А тогда мы молча помянули Леху, закусили луковицей и черным хлебом. Тризна у гробовой плиты была недолгой, и вскоре мы разошлись, у каждого уже были свои заботы, срочные дела. Лехи не стало, а нам предстояло еще жить и добиваться чего-то в этой пока что неведомой, но прекрасной жизни.
Как-то тоскливо стало в нашем маленьком переулочке без Лехи. Возможно, это было оттого, что я стал взрослей и по-другому смотрел на мирок, где жил до службы в армии. А может быть, потому, что из Лехиного дома подозрительно смотрели на нас новые жильцы – родственники бабки Сани. Они, по-моему, единственные из всех нас, знавших Леху, радовались его гибели.
В поисках лучшей жизни разъезжались по стране мои добрые соседи, и вскоре переулочек наш стал для меня не только тесным и тоскливым, но и чужим. Чужие люди вокруг, чужие разговоры. Чужие воспоминания.

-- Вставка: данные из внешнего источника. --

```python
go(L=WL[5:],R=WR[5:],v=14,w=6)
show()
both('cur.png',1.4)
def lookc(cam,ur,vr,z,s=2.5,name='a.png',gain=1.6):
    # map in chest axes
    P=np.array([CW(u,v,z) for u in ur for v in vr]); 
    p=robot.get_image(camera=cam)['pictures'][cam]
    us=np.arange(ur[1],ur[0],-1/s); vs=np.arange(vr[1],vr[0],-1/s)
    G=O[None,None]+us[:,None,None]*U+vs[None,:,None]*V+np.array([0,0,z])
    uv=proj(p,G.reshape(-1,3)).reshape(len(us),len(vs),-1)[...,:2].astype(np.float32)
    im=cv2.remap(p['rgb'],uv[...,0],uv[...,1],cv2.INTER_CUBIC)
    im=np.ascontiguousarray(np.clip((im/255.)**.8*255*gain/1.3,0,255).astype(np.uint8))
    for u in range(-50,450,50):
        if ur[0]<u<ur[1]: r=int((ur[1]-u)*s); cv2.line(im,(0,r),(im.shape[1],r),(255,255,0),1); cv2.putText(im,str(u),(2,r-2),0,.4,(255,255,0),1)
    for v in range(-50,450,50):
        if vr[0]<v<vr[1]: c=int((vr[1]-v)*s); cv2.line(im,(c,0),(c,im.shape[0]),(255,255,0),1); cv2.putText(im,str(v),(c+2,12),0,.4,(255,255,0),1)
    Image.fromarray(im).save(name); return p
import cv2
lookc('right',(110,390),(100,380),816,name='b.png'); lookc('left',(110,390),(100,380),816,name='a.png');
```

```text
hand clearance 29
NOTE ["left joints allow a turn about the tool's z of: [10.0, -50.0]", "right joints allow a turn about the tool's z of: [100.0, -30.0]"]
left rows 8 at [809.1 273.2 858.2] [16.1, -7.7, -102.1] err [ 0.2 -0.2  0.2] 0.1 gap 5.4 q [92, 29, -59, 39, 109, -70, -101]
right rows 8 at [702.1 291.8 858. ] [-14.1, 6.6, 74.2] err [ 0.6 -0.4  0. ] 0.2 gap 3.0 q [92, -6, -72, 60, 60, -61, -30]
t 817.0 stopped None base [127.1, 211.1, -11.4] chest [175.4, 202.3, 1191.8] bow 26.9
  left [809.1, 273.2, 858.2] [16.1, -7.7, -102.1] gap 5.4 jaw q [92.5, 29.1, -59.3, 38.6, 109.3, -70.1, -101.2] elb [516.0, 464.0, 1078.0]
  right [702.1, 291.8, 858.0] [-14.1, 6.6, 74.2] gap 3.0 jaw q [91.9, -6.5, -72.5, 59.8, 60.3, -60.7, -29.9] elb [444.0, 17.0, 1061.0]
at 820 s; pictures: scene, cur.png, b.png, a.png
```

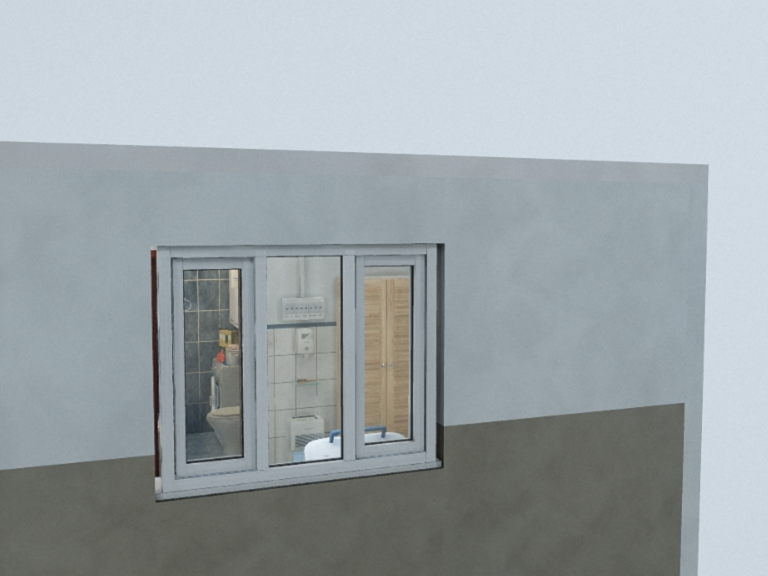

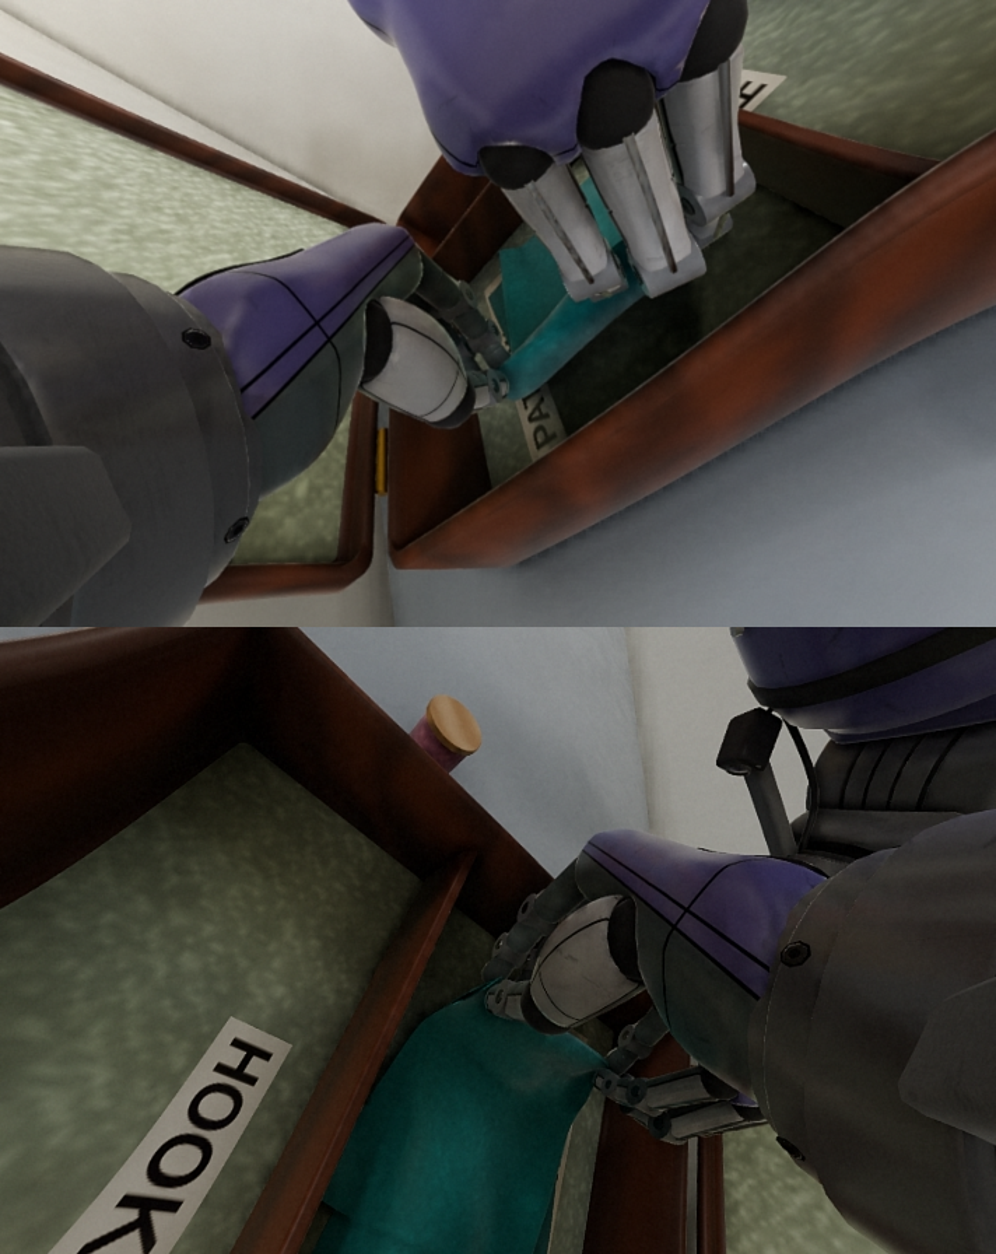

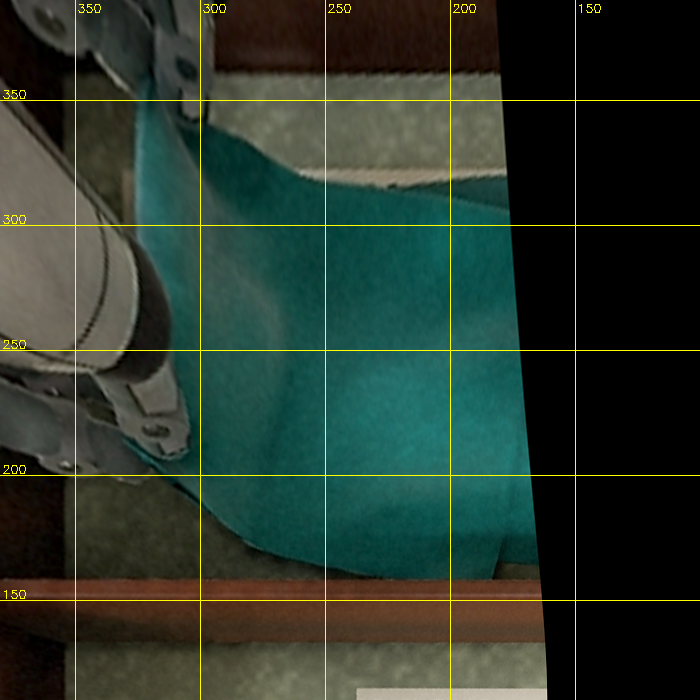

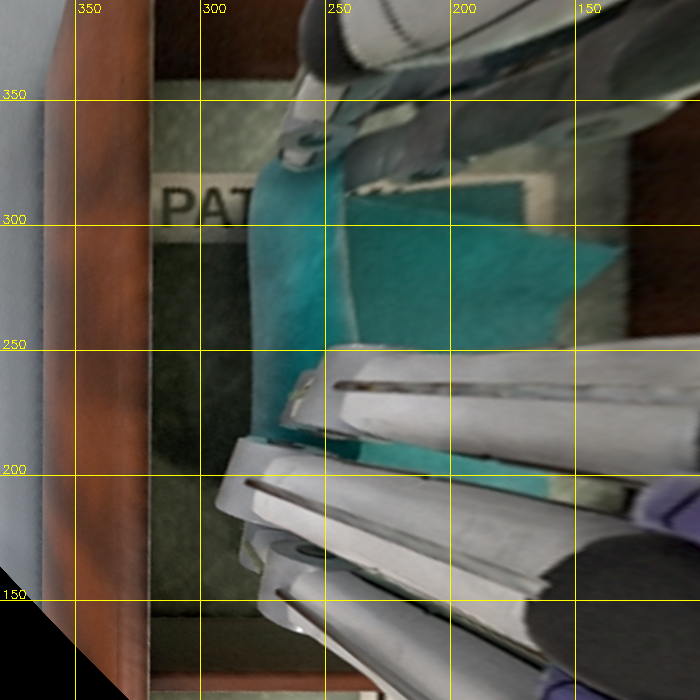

Вскоре и мои родители, так и не найдя в таежном Хабаровском крае того, что искали, продали дом и выехали в Подмосковье, благо что и там вслед за Дальним Востоком начали появляться неперспективные деревеньки, жители которых на пике урбанизации устремились в города, пополняя ряды лимиты. Нашли там хороший дом с большой усадьбой, который обошелся им буквально за гроши. Немного было желающих жить в глубинке, месить там сапогами грязь. Однако в деревне я не ужился, уехал в Москву, трудился на заводе, затем окончил журфак МГУ и теперь работал специальным корреспондентом в редакции одной из центральных газет. Куда только ни заносила меня репортерская жизнь, но с особым трепетом и радостью я приезжал в Хабаровск, на свою малую родину. Поселок, где я родился, располагался в пригороде, и частенько свое свободное время мы мальцами проводили в городе. У каждого были там свои любимые места. Были они и у меня. Парк со стоящей на возвышении старинной церковью Рождества Христова притягивал меня особенно. Вовсе не вера в Бога толкала меня туда, а ощущение причастности к интимному таинству, непонятному и запретному. Частенько, втихую от родителей и друзей, приезжал я сюда, слушал перезвон колоколов, глазел на крестные ходы, особенно любил торжественные воскресные службы. Мне все эти действа были интересны. Интересны хотя бы потому, что все, связанное с церковью, ее служителями и Богом, было для меня, как и для большинства моих сверстников, под запретом. Я лицезрел таинство, происходящее в храме, и воображение мое рисовало такие чудодейственные картины, что я чувствовал себя и художником, и поэтом, и врачевателем человеческих душ, ощущал себя необыкновенным человеком, способным на большие и славные дела. Здесь я мог думать и говорить Богу все, что хотел, и он никогда не прерывал меня. В школе мне говорили, что Бога нет, но я все равно рассказывал ему обо всех своих обидах и чаяниях или просто молча фантазировал. Не знаю, почему, но с тех лет я навсегда сохранил где-то в глубине сердца тихую умиротворенную любовь к храму моей юности.